Я еду от Шигатзе вверх по реке Нянчу. Горы расступились, и она течет спокойно, словно отдыхая на широком галечном ложе. Неужели эта степенная с виду река могла натворить прошлым летом столько бед? Ведь именно тут, в долине Нянчу, в 1954 году произошло небывалое в истории Тибета наводнение. Много селений встретилось на пути. Под каждой крышей — своя жизнь, свой маленький мир. Но нет ни одной семьи, которой не коснулся бы этот удар слепой, необузданной стихии.
Почти все то, что рассказал мне о своей судьбе крестьянин Сонам Дорджи, можно было бы услышать от любого земледельца в этой долине. День бедствия застал Сонама в монастыре Ташилумпо. Отрабатывая ула за себя и за трех братьев, он уже больше двух месяцев развозил по монастырским кельям аргал, таскал на спине деревянные бадьи с водой и скоро должен был вернуться в родную деревню на время уборки.
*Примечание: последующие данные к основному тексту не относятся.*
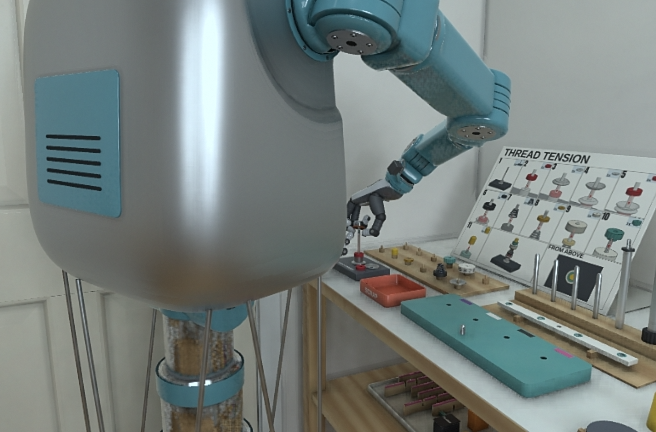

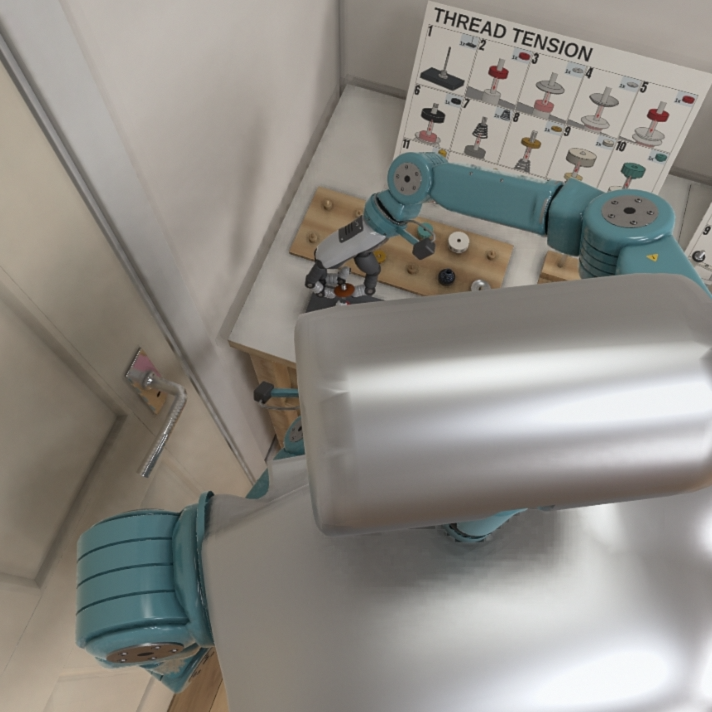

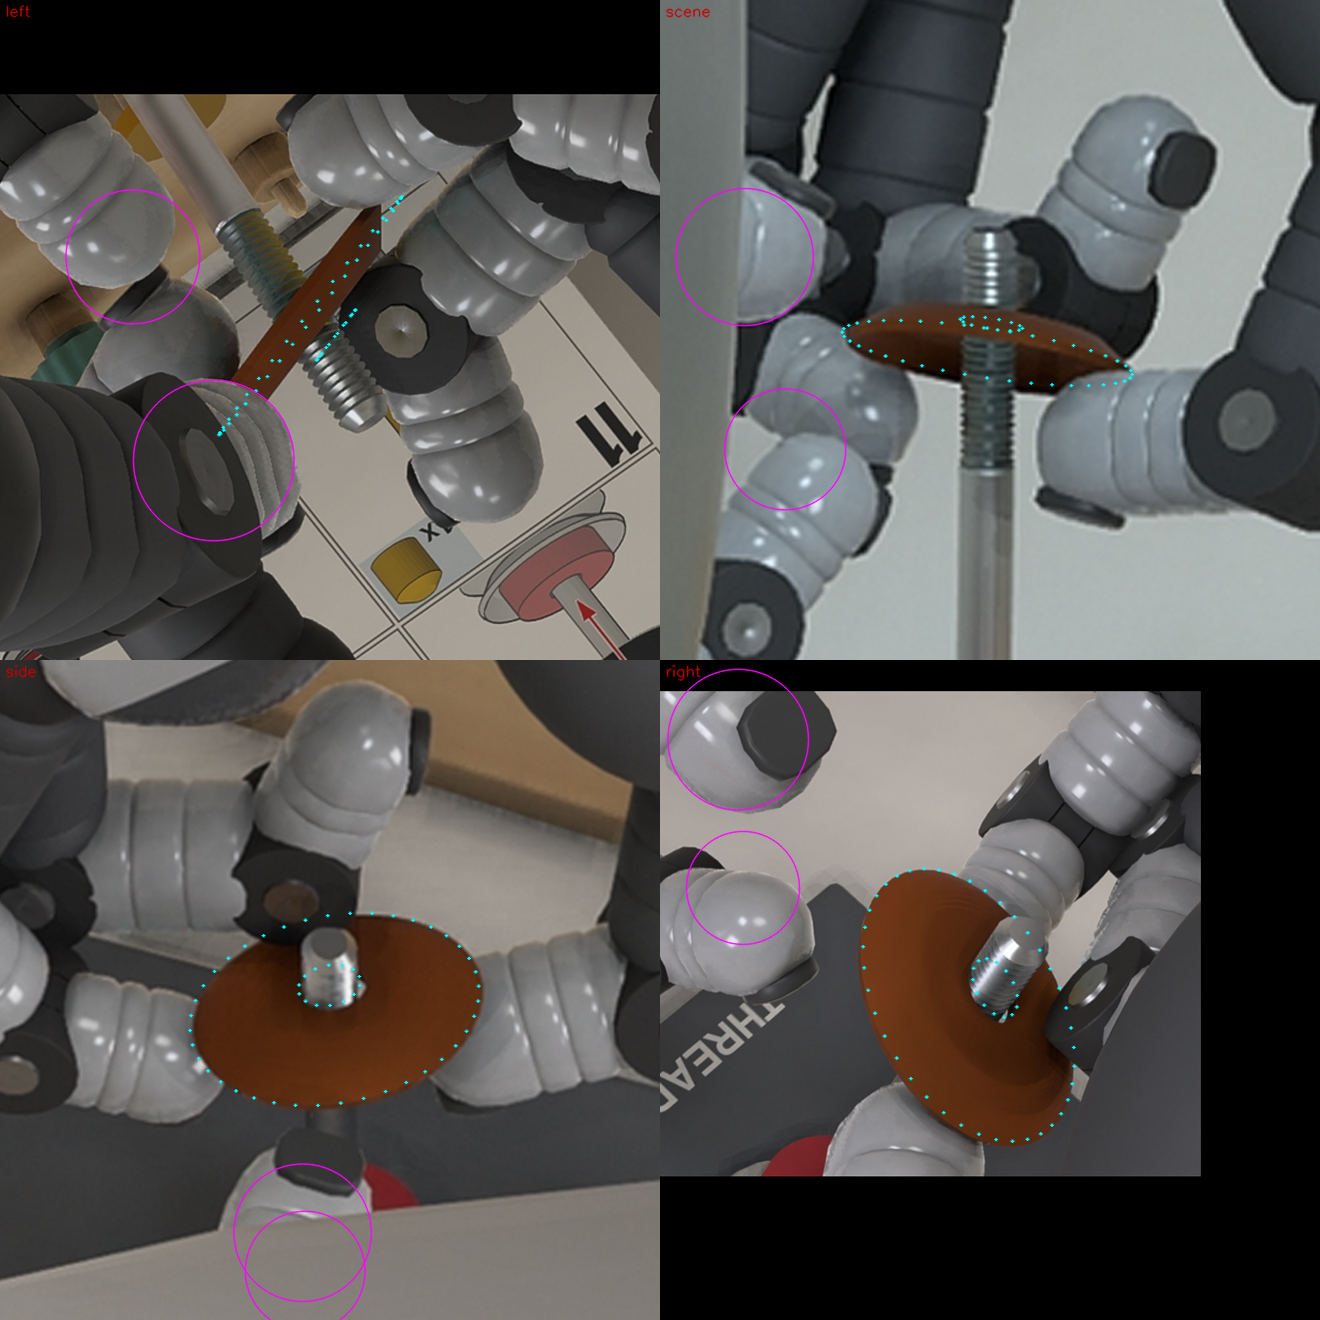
И вот — бегущие в панике люди, перекошенные от ужаса лица. Вода! Вал высотой в три человеческих роста катился по долине, обрушился на предместья Шигатзе, поглощая вырванные с корнем деревья, черные фигурки людей…
Что же произошло? В то время никто, конечно, не знал о катастрофе, случившейся в верховьях Нянчу. Река эта вытекает из озера, которое лежит на горном склоне. Таких озер, образованных ледниками, в Тибете много. Сползая вниз, ледник наращивает впереди себя гряду моренных отложений. Она, как дамба, задерживает талые воды и становится берегом озера. В тот жаркий день июля от ледника откололась и свалилась в озеро острая глыба. Пробив рыхлую породу моренного берега, она образовала в нем широкую щель, куда устремилась вода. Озеро как бы выплеснулось из берегов. Семиметровый водяной вал, прокатившийся по долине Нянчу, унес сотни человеческих жизней, смыл до основания десятки деревень, оставил без крова более двадцати тысяч человек.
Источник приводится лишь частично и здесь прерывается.